Here are some important factors to consider: first, the Supreme Court did not ‘ban abortion’; rather, it directed that the laws governing it be determined by each state. Second, if Congress decided to establish a federal law making abortion legal, it’s unthinkable that the Court would strike down such a statute, considering it overturned Roe because the Constitution is silent on abortion. Silence works both ways, after all.

Moreover, it’s important to note that in many other Western liberal democracies, abortions are legal but far more restrictive than even the reddest of our own states would be, and they’re legal because of laws passed by those nations’ respective legislatures; in other words, those countries’ courts never declared abortion to be a constitutional right there either.
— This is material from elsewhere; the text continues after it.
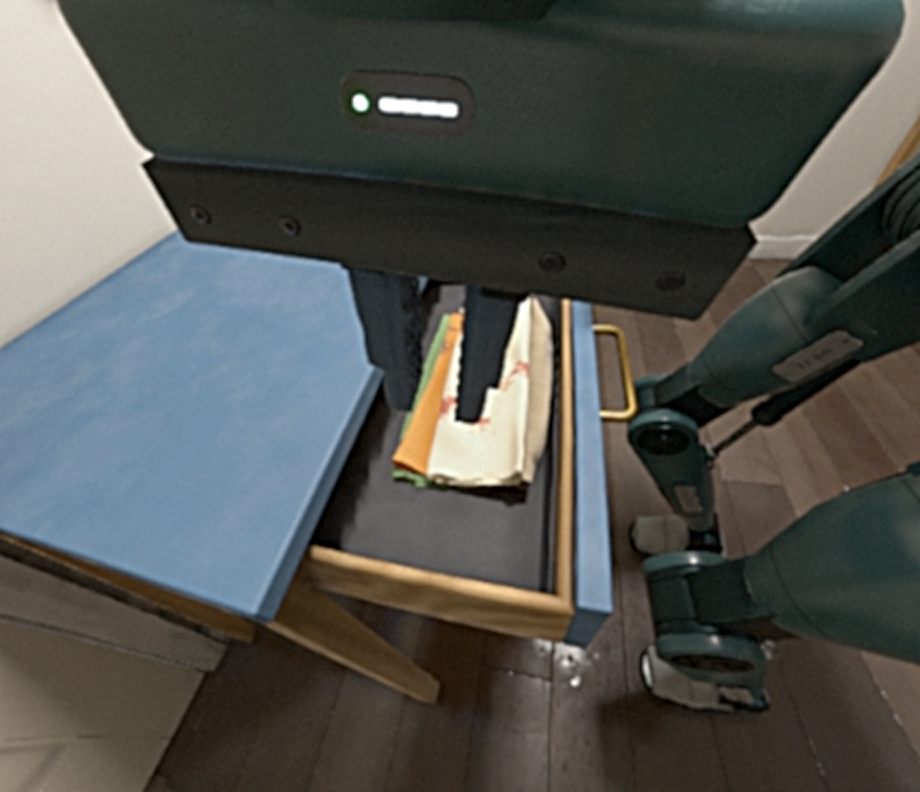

Essentially, the Dobbs court agreed with most of the nations around the world; it was Roe that was the aberration.

Americans are growing increasingly suspicious about the High Court’s motives, deeming it a hodgepodge of ideological hacks who’ve make up their minds ahead of time and simply need to justify their decisions by injecting oodles of highfalutin legalese into them. A closer read of each controversial case may yield a different perspective. Dobbs is 213 pages; how many of those stepping over one another to loudly voice their opinion will actually sit down and read it before they open their yaps?

But why strain one’s brain with nuance, when today’s media is happy to dole out comfort food by the bale: think Justice Sotomayor is a Marxist? Go to Feeding Trough #1. Justice Roberts is a sniveling RINO? Go to 2. Justice Thomas is a misogynist? Go over to 3.

Congress must be loving this: after decades of justifiable – with rare exception – single-digit approval ratings it earns no matter which party’s in charge, it finally has some company in the sewer. Except that for the most part, the judiciary doesn’t deserve it.